EB: Certainly there are many ways in which the industry could still improve. I think there is a big win to be had by improving patient acceptance. It is a fact that many patients do not take their medication as prescribed, especially at the very start. Outcomes could be improved by boosting initial acceptance and ongoing adherence, which would also save enormous costs in healthcare. It is entirely within the grasp of the pharmaceutical industry to make a significant difference by focusing on drug product design from the very beginning of development. For example, with the technologies at our disposal today, there is no excuse for presenting patients with a large tablet several times a day to be taken only with food. Dose design was once considered a late phase activity, but must be considered early. This starts with selecting the best molecule variant, the best formulation type, finding the optimal dose form design, and goes all the way through to designing delivery devices and medicine packaging that are truly fit for patients’ needs in today’s busy world.

Our research indicates that only a quarter of R&D groups pursue a systematic approach to patient-focused drug design. The biggest challenge, however, is that the R&D teams making the crucial, early decisions about design may not have enough information on the real-world challenges experienced by patients, caregivers, and providers in administering treatments. We need to do better together.
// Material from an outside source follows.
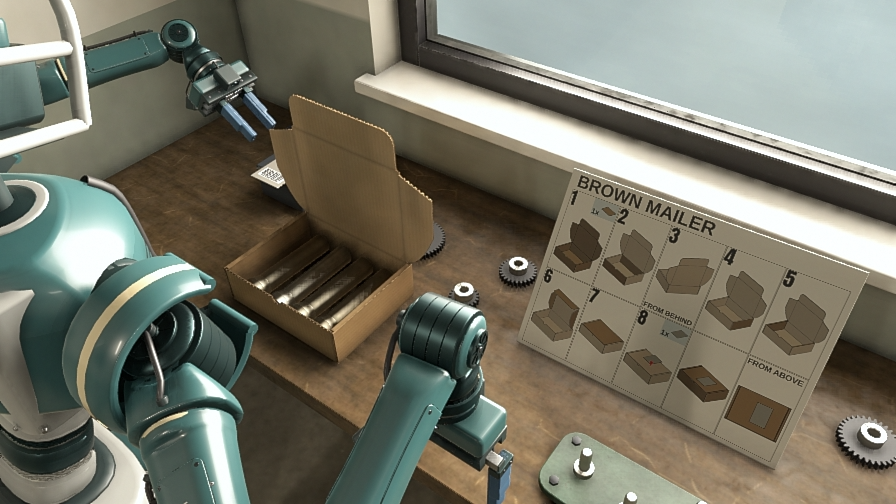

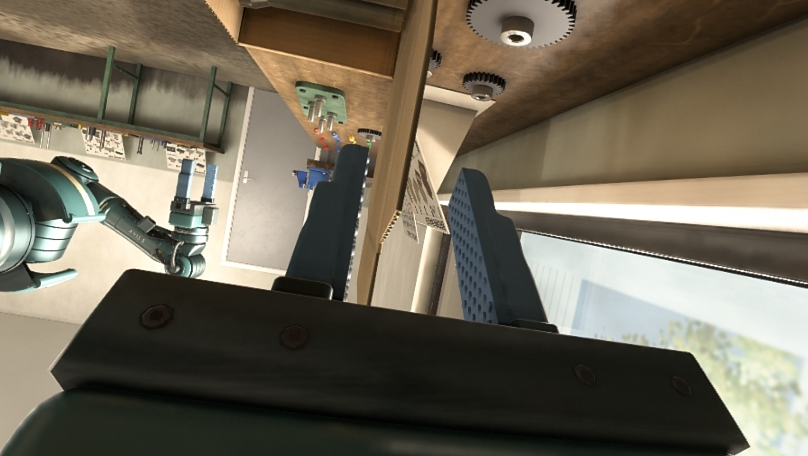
OL: Supporting increased and better access to potentially life-saving therapeutics should be the number one priority for all of us. In practice, this means faster product development times and strong collaboration between pharma and technology providers. As a wider community, we have the tools and expertise we need to improve the manufacturing process and deliver better medicines. And going forward, our abilities will only be enhanced by new tools, such as digital and artificial intelligence. There are major changes happening in science and drug development that will help to increase life expectancy significantly in the coming decades.

Key Approvals of 2018

January

New drug, Hemlibra, for hemophilia A, the most commonly occurring form of the bleeding disorder (EMA). This is the first new medicine in over 20 years to treat people with hemophilia A with inhibitors in Europe.

February

First medicine, Amglidia, to treat diabetes in neonatal babies (EMA). The drug can also be used to treat newborns, infants and children.

Erleada, the first drug approved for non-metastatic castration resistant prostate cancer (FDA).

March

Trogarzo, a new type of antiretroviral for HIV patients for patients with limited treatment options (FDA).

April

Crysvita, the first treatment for children and adults with x-linked hypophosphatemia (FDA).

May

Doptelet, the first oral drug to treat low platelet count in adults with chronic liver disease scheduled to undergo a procedure (FDA). It allows many patients to avoid platelet transfusion.

Palynziq, novel treatment for the rare genetic disorder phenylketonuria (FDA).

Second CAR-T therapy for the US (Kymriah) approved (FDA).

June

First two CAR-T cell therapies in Europe for the treatment of blood disorders, Kymriah and Yescarta (EMA).

First drug in the US containing a purified substance from marijuana, Epidiolex for the treatment of epilepsy (FDA).

July

First drug for smallpox, TPOXX (FDA).

August

Poteligeo, new treatment for two rare types of non-Hodgkin’s lymphoma (FDA).

First RNAi therapeutic, Patisiran, approved in the US and EU (FDA and EMA). 

September

Libtayo approved specifically for metastatic cutaneous squamous cell carcinoma, the second most common skin cancer (FDA).

October

Dengvaxia, the first vaccine for dengue fever (EMA).

Namuscla for non-dystrophic myotonia (EMA).

November

Fexinidazole Winthrop – the first oral-only treatment for human African trypanosomiasis (HAT) (EMA).

December

Ultomiris, a treatment for paroxysmal nocturnal hemoglobinuria administered via a biweekly injection (FDA).